Red imported fire ant

Type Description

"Worker ants: Worker ants are wingless, dark reddish brown with a black abdomen and 1.5 to 5 mm long. Workers in the genus Solenopsis are polymorphic, meaning that they physically differentiate into more than two different body forms (Holway, 2002, ISSG, 2014). The first workers of a new colony, called minim, are smaller than subsequent generations (Taber, 2000). The sting of the main worker S. invicta ants, the largest of which (in later generations) can reach lengths of up to 5 mm, can be detected under examination near the tip of the abdomen.

Developmental Stages: Eggs are spherical and creamy white in color. Larvae are legless, cream-colored and resemble the grub with a distinct head capsule. Pupae resemble worker ants and are initially creamy-white in color before adult ants emerge. Eggs, larvae and pupae are called brood.

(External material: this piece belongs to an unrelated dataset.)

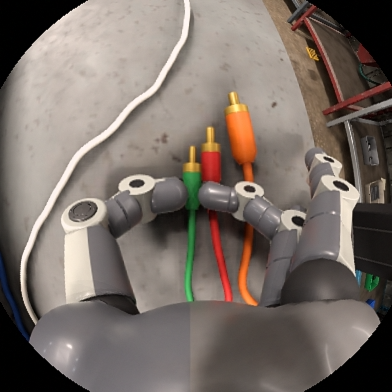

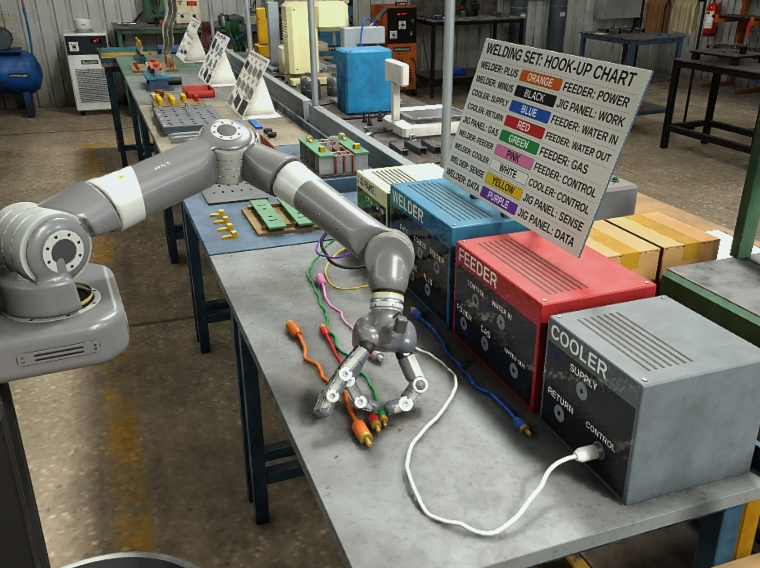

Productive Individuals: Females are reddish brown, males are shiny and black. These ants remain in the colony until conditions are available for mating flights. The queen ants are female breeding pairs, larger than the worker ants (9 mm), and they spread their wings after a mating flight."

Habitat

"S. invicta is a social insect that forms colonies in soil or other suitable media. However, under laboratory conditions, it can be cultured without media (Banks et al., 1981). Colonies may occasionally occur in wall cavities and such enclosures.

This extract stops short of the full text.